Celia Garth – new edition release

UPDATE: I’ll let this simmer for another week before I pull a name.

[asa book]155652787X[/asa] Just a quick note to let you know that the new edition of Gwen Bristow’s Celia Garth published by Chicago Review Press is out. I wrote the foreward, which I’ve copied here in case you’re curious about this novel, which is a great example of historical fiction written in the fifties.

Also, with the understanding that I won’t be able to actually mail this copy out until I’ve finished Six, I’ve got a copy of Celia Garth to give away.

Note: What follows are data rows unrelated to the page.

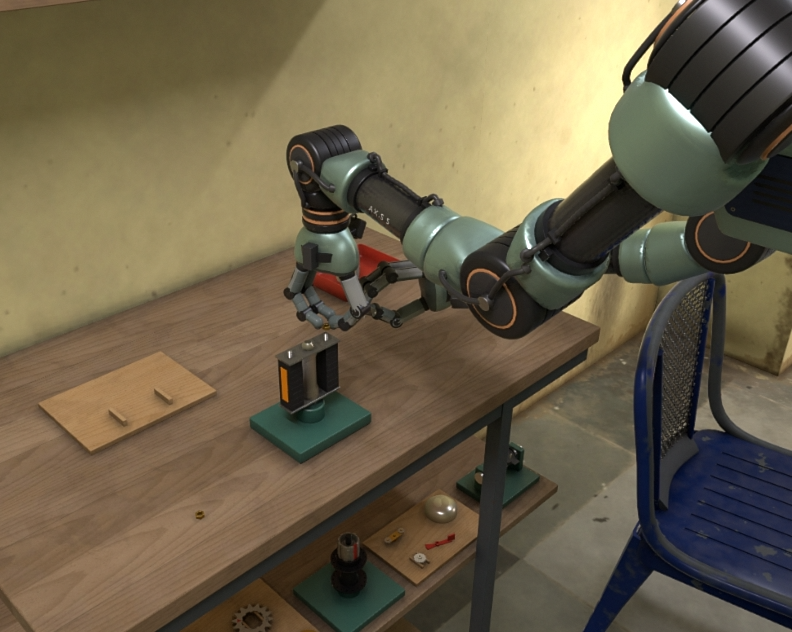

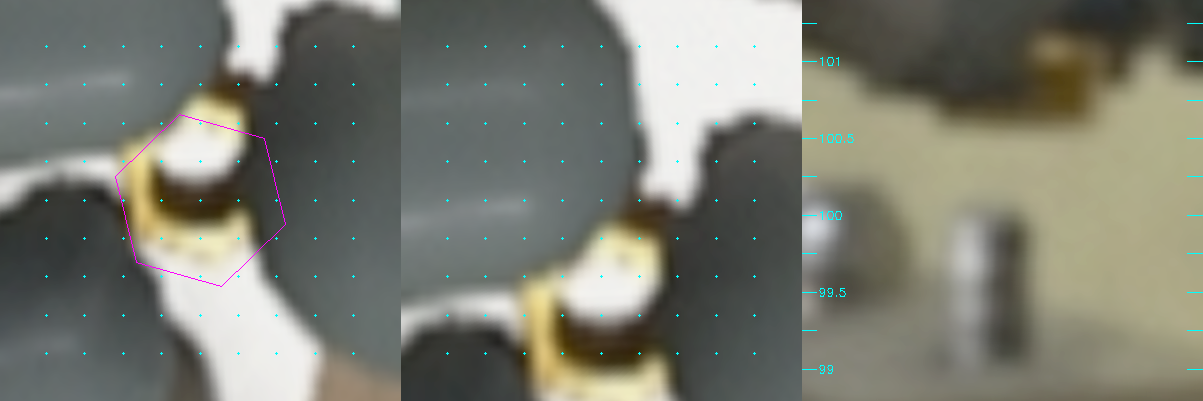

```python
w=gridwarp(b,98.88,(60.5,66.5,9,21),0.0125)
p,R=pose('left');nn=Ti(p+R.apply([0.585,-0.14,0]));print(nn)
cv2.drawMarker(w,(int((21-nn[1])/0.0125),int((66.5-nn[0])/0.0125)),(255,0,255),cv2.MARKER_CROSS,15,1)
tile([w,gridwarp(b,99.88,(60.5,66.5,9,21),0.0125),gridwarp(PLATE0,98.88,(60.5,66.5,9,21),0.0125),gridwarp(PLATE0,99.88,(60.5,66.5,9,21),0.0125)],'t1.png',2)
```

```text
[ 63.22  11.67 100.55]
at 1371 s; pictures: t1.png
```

I’ll pick a name at random from the comments.


At age thirteen I discovered historical fiction by means of Gwen Bristow’s Jubilee Trail, and so began a lifelong preoccupation with stories set in the past.
By the time I was seventeen I had read hundreds of novels about civil wars (British and American), the Revolution, the Anglo-Saxons and the Norman Invasion, and ancient Rome and Greece. I considered myself something of a connoisseur, someone who could tell her Mary Renault from her James Michener. The stories I liked best were the ones that focused on the lives of women, who were so often banished to the periphery of the historical fiction bestsellers. Even at a young age I was skeptical of James Fenimore Cooper’s portrayal of the women struggling to survive on the New York frontier.
My impression was that male authors didn’t really know how to write female characters, and didn’t particularly regret that shortcoming. Women were wonderful for filling in detail and establishing background–a man had to have a family to fight for, after all–but the most a reader could hope for was a female with grit, that stock character who knows how to shoot a gun and speaks her mind now and then, but isn’t really fulfilled until she embraces her feminine nature.
Even female authors fell into this trap. Scarlett O’Hara is a strong-willed, spoiled, manipulative, vain wretch who wrestles her fate to the ground and holds it there determined to get what she believes she deserves. Except, of course, she fails, because Scarlett doesn’t know what she wants. She rejects the love of a good man, and is doomed to unhappiness.
Gwen Bristow took a different approach. Her female characters may be introduced to us as young and inexperienced; they may even be naive. But they are serious-minded individuals with strong feelings about matters other than engaging the interest of men.
This is certainly true of Celia Garth. A young woman with few family ties, she is ambitious and proud of her skills as a seamstress. She depends on her own intelligence and sense of self, and unlike many primary characters in early historical novels, she does not fling herself into harm’s way. Harm comes, nevertheless, in the form of a war for independence and a British army bent on not only subduing but also mastering and humiliating a rebel colony.
Celia has a strong sense of what it means to be a Southerner (first) and an American (second) in occupied Charleston. She does fall in love, but her choice is a good man with a family that loves and respects her. The conflict is not an internal one for Celia; she does not doubt her choices. The force that moves her story along is external: when the marauding British army takes everything she holds dear, the Revolution is no longer academic for Celia. Step by step she becomes more involved, of her own free will. Her love story, as touching as it is, is secondary to the role she takes for herself as a spy.
Bristow takes great pains to re-create 18th century Charleston as a war zone. Celia and those close to her are shaken, again and again, by the constant barrage of artillery fired from British ships in the harbor. The Revolution is not a sanitized affair; there is loss of property and injury and death, despair and grievous insult and loss of hope. There is division within the community; Celia’s cousin takes the king’s side and shows no empathy for Celia even in her worst days. The stories of the many secondary characters, good, indifferent, and bad, come together to bring wartime Charleston into three full dimensions.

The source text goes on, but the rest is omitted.